Commissioner, Food and Drug Administration, Maharashtra
- In office May 2026 – Present
- Preceded by: Shridhar Dube Patil

Personal details
- Occupation: Indian Administrative Service officer

= FDA Commissionership of Tukaram Mundhe =

Indian civil servant and Commissioner of Maharashtra Food and Drug Administration

Tukaram Mundhe is an Indian Administrative Service officer of the 2005 batch who has served as Commissioner of the Food and Drug Administration, Maharashtra, since May 2026.

== Commissioner, Food and Drug Administration, Maharashtra ==

=== Appointment and assumption of office ===

In May 2026, Tukaram Mundhe was appointed Commissioner of the Food and Drug Administration, Maharashtra. He succeeded Shridhar Dube Patil in the position.

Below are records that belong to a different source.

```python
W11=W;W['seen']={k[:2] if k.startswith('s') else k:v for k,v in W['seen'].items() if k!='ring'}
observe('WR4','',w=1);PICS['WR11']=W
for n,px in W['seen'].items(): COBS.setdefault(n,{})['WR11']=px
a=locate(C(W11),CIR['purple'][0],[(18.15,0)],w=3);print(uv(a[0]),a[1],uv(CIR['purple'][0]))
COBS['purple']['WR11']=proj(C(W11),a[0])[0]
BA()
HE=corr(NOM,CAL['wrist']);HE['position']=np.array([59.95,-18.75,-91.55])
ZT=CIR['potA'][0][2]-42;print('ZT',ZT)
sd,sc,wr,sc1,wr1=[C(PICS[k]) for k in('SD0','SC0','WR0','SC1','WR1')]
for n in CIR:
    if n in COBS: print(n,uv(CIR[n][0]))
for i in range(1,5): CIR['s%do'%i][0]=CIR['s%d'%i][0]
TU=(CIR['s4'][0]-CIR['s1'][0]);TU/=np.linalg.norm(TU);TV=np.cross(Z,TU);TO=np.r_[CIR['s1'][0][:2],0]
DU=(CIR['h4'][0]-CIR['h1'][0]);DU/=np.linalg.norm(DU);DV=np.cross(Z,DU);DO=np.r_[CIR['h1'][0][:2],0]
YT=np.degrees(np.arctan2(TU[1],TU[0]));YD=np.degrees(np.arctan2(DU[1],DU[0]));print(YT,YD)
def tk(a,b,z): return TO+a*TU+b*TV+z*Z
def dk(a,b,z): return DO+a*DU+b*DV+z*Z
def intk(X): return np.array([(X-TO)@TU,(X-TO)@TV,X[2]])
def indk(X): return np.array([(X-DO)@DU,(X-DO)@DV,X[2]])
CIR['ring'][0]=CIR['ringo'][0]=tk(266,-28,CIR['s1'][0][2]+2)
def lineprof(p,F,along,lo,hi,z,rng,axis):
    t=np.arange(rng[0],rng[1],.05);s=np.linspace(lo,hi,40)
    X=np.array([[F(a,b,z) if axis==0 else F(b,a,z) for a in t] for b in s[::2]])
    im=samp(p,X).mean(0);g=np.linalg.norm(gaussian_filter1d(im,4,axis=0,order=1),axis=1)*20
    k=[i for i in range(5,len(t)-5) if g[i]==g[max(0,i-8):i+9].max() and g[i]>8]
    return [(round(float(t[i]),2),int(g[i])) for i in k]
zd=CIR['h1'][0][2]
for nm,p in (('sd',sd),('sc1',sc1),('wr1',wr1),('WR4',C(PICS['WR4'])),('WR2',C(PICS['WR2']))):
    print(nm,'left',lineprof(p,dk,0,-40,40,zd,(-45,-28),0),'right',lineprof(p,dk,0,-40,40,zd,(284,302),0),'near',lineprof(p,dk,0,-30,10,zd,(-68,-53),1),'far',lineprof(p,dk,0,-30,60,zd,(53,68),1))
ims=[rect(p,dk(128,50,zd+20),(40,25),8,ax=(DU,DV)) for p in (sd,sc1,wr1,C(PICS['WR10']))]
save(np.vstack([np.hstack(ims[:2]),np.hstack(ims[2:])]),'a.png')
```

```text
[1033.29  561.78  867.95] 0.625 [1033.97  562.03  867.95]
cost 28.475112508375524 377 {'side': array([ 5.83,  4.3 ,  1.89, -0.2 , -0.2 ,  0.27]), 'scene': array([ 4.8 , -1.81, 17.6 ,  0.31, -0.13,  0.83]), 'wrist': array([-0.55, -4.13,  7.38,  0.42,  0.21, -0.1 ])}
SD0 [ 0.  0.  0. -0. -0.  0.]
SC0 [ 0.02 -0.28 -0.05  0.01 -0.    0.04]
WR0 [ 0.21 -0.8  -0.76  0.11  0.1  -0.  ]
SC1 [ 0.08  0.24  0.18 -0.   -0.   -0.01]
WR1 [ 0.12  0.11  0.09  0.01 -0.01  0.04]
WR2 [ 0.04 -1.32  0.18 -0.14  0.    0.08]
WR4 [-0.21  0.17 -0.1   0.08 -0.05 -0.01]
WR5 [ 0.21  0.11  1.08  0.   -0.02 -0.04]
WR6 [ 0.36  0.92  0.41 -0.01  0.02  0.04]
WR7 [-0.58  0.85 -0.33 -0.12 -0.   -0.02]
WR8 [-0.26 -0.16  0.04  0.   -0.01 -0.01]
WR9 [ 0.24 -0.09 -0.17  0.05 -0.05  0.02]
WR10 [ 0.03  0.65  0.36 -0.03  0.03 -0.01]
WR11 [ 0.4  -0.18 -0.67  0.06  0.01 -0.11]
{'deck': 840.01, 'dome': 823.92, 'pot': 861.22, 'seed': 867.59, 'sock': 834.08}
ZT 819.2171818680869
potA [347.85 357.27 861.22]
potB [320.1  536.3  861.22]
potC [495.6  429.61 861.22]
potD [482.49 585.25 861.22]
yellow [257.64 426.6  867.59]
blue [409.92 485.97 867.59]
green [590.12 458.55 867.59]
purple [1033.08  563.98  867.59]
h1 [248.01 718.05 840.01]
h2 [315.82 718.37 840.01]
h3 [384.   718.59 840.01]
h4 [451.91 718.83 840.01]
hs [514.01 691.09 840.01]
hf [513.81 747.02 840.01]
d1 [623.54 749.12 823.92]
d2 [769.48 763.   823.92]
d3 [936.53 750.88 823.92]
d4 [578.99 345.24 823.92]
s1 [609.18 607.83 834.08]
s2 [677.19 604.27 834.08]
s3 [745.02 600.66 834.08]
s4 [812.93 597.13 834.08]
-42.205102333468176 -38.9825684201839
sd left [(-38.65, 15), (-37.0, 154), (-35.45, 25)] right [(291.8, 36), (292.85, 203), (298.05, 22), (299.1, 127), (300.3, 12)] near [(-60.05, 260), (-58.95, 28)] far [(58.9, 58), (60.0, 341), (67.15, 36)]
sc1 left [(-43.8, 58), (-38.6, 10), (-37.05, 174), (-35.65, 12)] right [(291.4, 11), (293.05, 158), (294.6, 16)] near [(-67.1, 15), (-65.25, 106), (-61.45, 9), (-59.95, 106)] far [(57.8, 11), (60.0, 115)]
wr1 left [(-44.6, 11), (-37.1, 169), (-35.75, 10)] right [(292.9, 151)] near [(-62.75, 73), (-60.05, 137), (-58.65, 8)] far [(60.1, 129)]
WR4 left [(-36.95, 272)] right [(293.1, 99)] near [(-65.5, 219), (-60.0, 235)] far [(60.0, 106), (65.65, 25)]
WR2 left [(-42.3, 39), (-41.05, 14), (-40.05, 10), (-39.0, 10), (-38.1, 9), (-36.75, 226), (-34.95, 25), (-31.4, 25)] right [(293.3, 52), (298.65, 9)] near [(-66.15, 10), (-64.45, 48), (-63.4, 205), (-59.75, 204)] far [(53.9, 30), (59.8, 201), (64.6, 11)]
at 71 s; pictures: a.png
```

Mundhe assumed charge as Commissioner of the Food and Drug Administration on 25 May 2026, according to contemporary reporting.

The official Food and Drug Administration, Maharashtra website currently lists Mundhe as Commissioner of the department.

| Office | Took office | Left office |
|---|---|---|
| Commissioner, Food and Drug Administration, Maharashtra | May 2026 | Present |

=== Statewide enforcement campaign ===

Within days of assuming office, Mundhe initiated a statewide enforcement campaign focusing on food adulteration and unsafe food production. The Indian Express reported that the campaign was described by Mundhe as a structured enforcement programme rather than a series of random raids.

The campaign operated under the department's stated objective of "Safe Food, Safe Drugs, Safe Maharashtra". Mundhe also announced plans for increased citizen participation, including a proposed toll-free helpline and mobile application for complaints concerning food and drug safety.

=== Food adulteration enforcement ===

During Mundhe's tenure, the FDA increased inspections of establishments involved in the manufacture, preparation, distribution and sale of food. The enforcement campaign targeted adulteration and violations of food-safety requirements.

The campaign included inspections, sample collection and laboratory testing. The FDA's activities during the period received extensive media coverage because of the scale of enforcement operations.

=== Milk supply-chain regulations ===

During Mundhe's tenure, the FDA issued a statewide order concerning food-safety compliance across the milk supply chain. The order covered milk collection centres, dairies, transporters, distributors, wholesalers and retailers.

The measures included requirements concerning traceability, cold-chain maintenance, food-grade equipment and food-safety management systems. The FDA cited concerns including milk dilution, synthetic milk production, hygiene deficiencies and failures to maintain appropriate temperatures during transportation and storage.

=== Increase in sampling and testing ===

Between June and August 2026, the FDA collected 37,604 samples of food, drugs and cosmetics and tested 32,604 samples, according to figures reported by India Today from department data.

Of the 37,604 samples collected, 34,584 were food samples and 3,020 were drug and cosmetics samples. Of the 32,604 samples tested, 15,268 were reported as not meeting prescribed standards.

India Today reported that the monthly rate of sample collection during June–August 2026 was approximately three times the monthly rate during the 2025–26 period, while the monthly testing rate was approximately four times higher.

=== Drug and cosmetics enforcement ===

The FDA's enforcement programme during Mundhe's tenure also covered medicines and cosmetics. Of the drug and cosmetics samples tested during June–August 2026, 2,004 were reported to meet quality standards, while eight were reported as spurious, 93 as not of standard quality and seven as having improper labelling.

The FDA's drug-related responsibilities include enforcement of the Drugs and Cosmetics Act, 1940 and related regulations concerning the manufacture, distribution and sale of medicines and cosmetics.

=== Inspections and raids ===

The scale of FDA inspections increased substantially after Mundhe assumed office. India Today reported that the department's sampling and testing activity increased sharply during the first three months of his tenure.

The enforcement activity included inspections of restaurants, food manufacturers, retailers and other establishments. The campaign became a subject of national media coverage because of the number of inspections and actions taken by the department.

=== Consumer participation and awareness ===

Mundhe said the FDA would increase consumer participation in food and drug safety through information, education and communication activities. He also announced plans for mechanisms through which citizens could submit complaints and grievances concerning food and drug safety.

The stated purpose of the programme was to improve public awareness of food and drug safety and enable consumers to make informed choices.

=== Public and industry response ===

The increased enforcement activity attracted attention from businesses and the public. The Indian Express reported Mundhe's position that compliant businesses would not be targeted and that enforcement would focus on violations of food-safety laws.

Some businesses and stakeholders subsequently raised concerns about aspects of the enforcement approach, while the FDA maintained that its actions were directed towards compliance with food-safety and drug regulations.

== Current position ==

As of September 2026, Tukaram Mundhe continues to serve as Commissioner of the Food and Drug Administration, Maharashtra. The official FDA website lists him as the department's Commissioner.